Iván Illich fue un crítico social y un pensador que tuvo mucha notoriedad pública en los años setenta. Sus críticas a la escolarización, a la medicalización y a los transportes motorizados tuvieron una presencia prominente en diversos debates en América Latina, Estados Unidos y Europa. Después, en los años noventa, desapareció un poco del mapa por razones biográficas e históricas. Ahora hay que recuperarlo porque ese giro histórico que lo volvió irrelevante en los noventa ha dado otro giro: ahora vivimos un nuevo cambio en el espíritu de los tiempos y este cambio vuelve pertinente a autores como Illich.

 

¿El giro histórico de los noventa es el giro hacia el neoliberalismo?

Sí, en los años ochenta y, sobre todo, noventa el giro hegemónico del pensamiento hacia el neoliberalismo y el pensamiento único convirtió en autores fuera de lugar a autores como Illich, que pertenece a lo que podríamos llamar “el espíritu del ‘68”, ese optimismo transformador, según el cual puede haber cambios a gran escala que reestructuren las relaciones sociales en términos emancipadores. En los ochenta y noventa, las ideas transformadoras no sólo parecían ser un sueño irrealizable, sino también un sueño nocivo, puesto que de lo que se trataba era de hacer eficientes los procesos capitalistas de la manera menos restringida posible. Ahora bien, en esta segunda década del siglo XXI, parece haber un nuevo giro histórico que vuelve irrelevante la noción del “fin de la historia” y la idea de que ya no hay espacio para la especulación teórica y política en la forma de organización social.

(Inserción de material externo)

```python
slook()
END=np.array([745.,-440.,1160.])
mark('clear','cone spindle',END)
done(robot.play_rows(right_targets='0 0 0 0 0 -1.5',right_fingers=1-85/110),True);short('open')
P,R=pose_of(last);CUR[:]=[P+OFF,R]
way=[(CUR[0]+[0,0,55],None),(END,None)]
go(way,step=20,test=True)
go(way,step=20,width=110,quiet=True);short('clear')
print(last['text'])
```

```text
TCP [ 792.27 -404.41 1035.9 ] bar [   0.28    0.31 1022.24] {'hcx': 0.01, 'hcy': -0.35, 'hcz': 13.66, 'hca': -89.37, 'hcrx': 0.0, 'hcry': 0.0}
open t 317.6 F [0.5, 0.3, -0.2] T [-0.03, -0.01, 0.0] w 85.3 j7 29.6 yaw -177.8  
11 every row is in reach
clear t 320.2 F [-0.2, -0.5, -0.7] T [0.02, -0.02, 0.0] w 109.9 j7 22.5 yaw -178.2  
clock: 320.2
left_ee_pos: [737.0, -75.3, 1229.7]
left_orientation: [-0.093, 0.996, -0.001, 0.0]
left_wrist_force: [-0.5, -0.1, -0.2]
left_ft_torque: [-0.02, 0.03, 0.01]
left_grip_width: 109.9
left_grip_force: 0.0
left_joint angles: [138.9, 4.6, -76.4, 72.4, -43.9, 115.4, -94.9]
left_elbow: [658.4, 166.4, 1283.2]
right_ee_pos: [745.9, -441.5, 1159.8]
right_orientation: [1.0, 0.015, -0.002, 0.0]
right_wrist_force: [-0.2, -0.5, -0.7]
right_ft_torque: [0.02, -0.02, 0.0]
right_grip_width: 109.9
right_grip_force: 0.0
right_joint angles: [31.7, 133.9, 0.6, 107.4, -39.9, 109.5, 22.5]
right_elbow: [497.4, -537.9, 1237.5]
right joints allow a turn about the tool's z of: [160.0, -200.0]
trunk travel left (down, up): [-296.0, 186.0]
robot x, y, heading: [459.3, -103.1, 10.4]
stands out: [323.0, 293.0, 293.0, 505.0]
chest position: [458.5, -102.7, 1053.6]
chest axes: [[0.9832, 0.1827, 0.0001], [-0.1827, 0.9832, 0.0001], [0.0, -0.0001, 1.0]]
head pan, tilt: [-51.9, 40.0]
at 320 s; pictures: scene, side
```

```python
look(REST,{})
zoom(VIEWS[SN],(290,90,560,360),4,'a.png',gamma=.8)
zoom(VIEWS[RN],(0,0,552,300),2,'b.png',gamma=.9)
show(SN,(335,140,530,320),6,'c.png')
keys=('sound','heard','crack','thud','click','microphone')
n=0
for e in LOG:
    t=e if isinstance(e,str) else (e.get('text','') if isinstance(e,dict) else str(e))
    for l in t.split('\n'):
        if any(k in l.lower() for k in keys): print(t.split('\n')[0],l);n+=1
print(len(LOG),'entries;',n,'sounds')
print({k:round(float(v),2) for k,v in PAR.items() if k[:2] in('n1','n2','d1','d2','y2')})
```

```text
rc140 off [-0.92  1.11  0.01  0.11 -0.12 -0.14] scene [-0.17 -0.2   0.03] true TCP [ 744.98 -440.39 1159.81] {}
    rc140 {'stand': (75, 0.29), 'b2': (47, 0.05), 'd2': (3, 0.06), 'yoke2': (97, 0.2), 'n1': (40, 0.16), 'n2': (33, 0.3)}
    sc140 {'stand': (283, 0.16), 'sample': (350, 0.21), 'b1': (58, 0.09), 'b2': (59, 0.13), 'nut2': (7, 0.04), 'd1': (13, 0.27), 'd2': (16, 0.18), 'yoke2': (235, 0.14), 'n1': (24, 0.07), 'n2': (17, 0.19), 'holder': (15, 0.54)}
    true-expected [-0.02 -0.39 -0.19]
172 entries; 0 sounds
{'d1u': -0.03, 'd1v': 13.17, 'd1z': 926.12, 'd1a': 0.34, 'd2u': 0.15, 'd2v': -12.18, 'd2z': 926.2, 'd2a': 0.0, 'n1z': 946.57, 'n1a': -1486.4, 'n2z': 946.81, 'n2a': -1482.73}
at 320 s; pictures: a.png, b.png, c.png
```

Están pasando cosas que, para bien o para mal, acaban con esa hegemonía del “fin de la historia”.

 

¿Qué fenómenos reflejan este giro ideológico?

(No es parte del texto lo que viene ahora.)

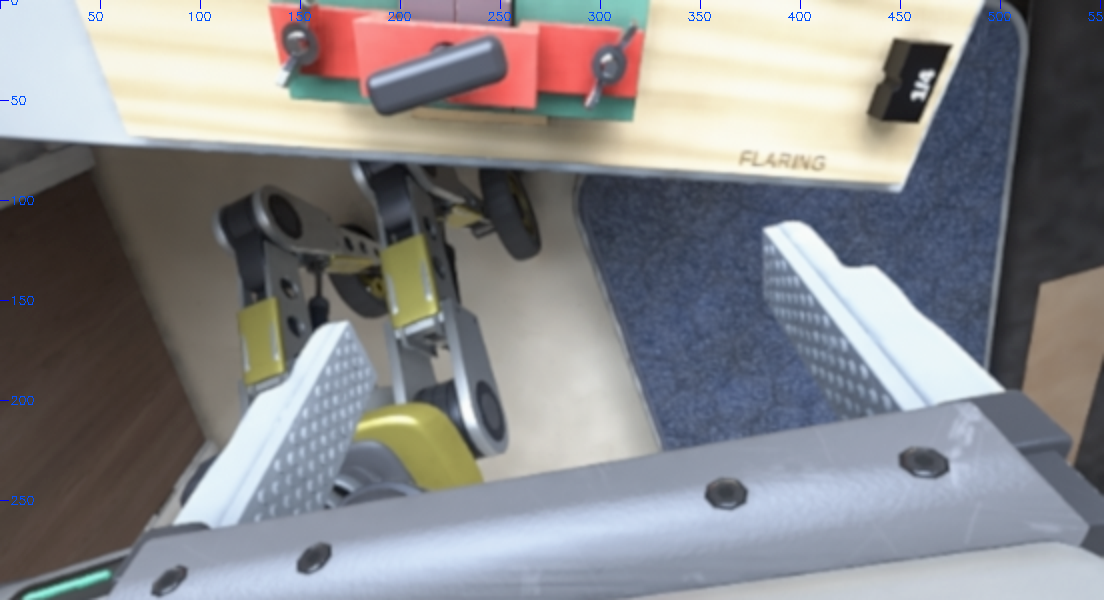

Empieza después de la crisis del 2008. Por una parte, reflejo de este giro histórico son el surgimiento de movimientos políticos inesperados, como el 15M en España y Occupy Wall Street en Estados Unidos, el surgimiento de políticos abiertamente socialistas como Corbyn o Bernie Sanders. Pero, por otra parte, este giro histórico también implica la llegada de un presidente neo fascista a la Casa Blanca, el ascenso de grupos de extrema derecha, como el Frente Nacional en Francia, y de fundamentalismos, ya sea islámicos o neocon en Estados Unidos. Todo esto abre un nuevo horizonte político, en el que es necesario recuperar los autores que sean capaces de encauzar esta nueva apertura histórica de una forma más crítica y más emancipadora.

Illich representa una alternativa al discurso del fin de las ideologías de Daniel Bell, discurso que continuó, años después, Fukuyama. Ellos dos, Bell y Fukuyama, hablaban del fin de las ideologías en un sentido movilizador y conservador que terminaba en un “¿Para qué cambiar las cosas si nada cambia?”. Por su parte, es cierto que Illich también plantea una especie de fin de las ideologías, pero en un sentido opuesto. Su propuesta es trascender los planteamientos marxistas, puesto que, en su recepción histórica, el marxismo generó un sistema burocrático y de mercantilización de las relaciones que es análogo al sistema capitalista. Ahora bien, esto no significa que haya que abandonar la voluntad de transformación social, sino que, sostiene Illich, es necesario darle un giro de tuerca de modo que se prevenga la burocratización del sistema. Además, la transformación social no sólo debe tender hacia la limitación de la propiedad privada, sino debe tener también conciencia de las relaciones sociales

 

En referencia a las relaciones sociales, Illich propone un nuevo pacto social: la convencialidad

Illich sostiene que, además de preocuparse por la propiedad pública y los medios de producción, hay que preocuparse por la forma de los medios de producción y lo que propone es el concepto de convencialidad: las herramientas, entendidas como cualquier medio para un fin, desde un martillo a una escuela, tienen que tener en su planteamiento formal y estructural una conciencia de la autonomía y la equidad. Y esto tiene que ver con los límites de la forma de los medios de producción, límites que, rebasados, empiezan a convertirse en contraproducentes.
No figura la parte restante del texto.